Bean: We went outside!  I love outside! It's amazing! So many smells!

Ru: See? Absolutely nuts. 

Bean: There are people there I don't know! New friends! All good things happen outside!

Ru: Strangers. Just no. 

[Yay for cars!]

Bean: We got into a car, and my person held me the whole time! It was great! I looked out the window and saw so many exciting things! 

Ru: Exciting is code for awful. 

Bean: We drove and drove to a building that smelled like DOGS! New ones, ones I didn't know! I wanted to meet them all! 

Ru: You really are a sick monster, aren't you, little boy? And you're still smaller than me, so I can tease you. 

[The weird building!]

Bean: We went to this exciting building I only sort of remembered. They took me into a room with a new friend! Except he took me away from my mommy and poked things into me!  I didn't like it at all!
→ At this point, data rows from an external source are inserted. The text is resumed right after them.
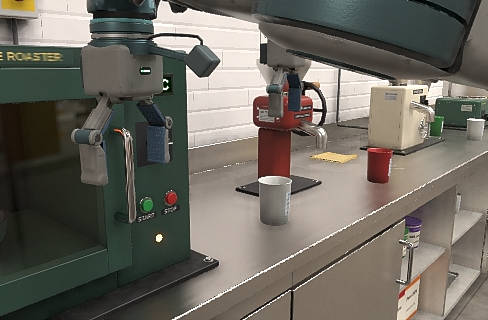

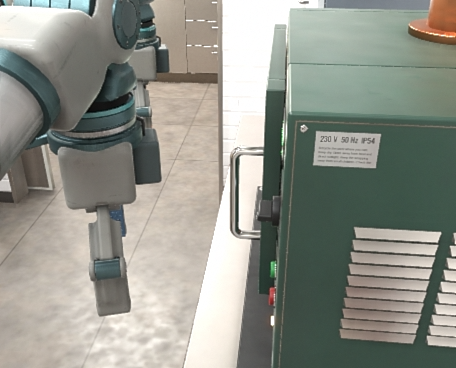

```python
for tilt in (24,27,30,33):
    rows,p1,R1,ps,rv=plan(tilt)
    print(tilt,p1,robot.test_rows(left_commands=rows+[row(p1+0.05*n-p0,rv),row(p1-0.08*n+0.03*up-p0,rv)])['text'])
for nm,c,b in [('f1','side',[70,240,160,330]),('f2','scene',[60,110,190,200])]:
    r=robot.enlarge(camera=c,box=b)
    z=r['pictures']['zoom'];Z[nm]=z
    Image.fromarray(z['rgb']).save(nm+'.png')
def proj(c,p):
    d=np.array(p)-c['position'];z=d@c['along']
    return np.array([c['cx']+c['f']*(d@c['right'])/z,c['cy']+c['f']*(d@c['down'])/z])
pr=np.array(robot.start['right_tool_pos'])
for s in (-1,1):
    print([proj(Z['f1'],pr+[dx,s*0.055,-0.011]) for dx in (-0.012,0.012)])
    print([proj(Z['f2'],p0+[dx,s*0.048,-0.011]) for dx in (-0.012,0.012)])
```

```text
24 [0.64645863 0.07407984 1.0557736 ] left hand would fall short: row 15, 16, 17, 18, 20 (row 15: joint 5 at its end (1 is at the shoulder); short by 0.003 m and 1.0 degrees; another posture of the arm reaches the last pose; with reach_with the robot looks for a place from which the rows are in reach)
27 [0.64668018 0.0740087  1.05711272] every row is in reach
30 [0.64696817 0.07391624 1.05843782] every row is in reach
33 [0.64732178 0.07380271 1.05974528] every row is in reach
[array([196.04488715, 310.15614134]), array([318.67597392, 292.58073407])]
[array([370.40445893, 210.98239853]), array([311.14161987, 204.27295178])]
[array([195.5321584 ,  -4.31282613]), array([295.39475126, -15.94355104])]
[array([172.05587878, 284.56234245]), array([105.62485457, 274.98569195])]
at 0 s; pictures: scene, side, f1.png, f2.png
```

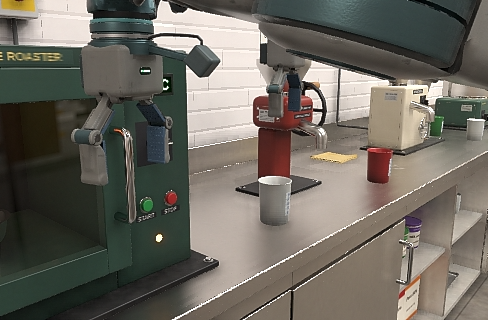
I thought I'd never see her again!

Ru: Yet still the exclamation points. Such a drama queen. 

Bean: Then, they brought me back and gave me to my mommy!  It was so great! I hadn't seen her in ever so long! But we were together again, and it was awesome! Then, we went home together! It was amazing! I'm so happy when Mommy takes me places!

Ru: What is your problem, weirdo? They put you through hell, and still, you're annoyingly chipper? What is the point of these torture chambers all tied up with outside? I just don't understand dogs at all. Or people.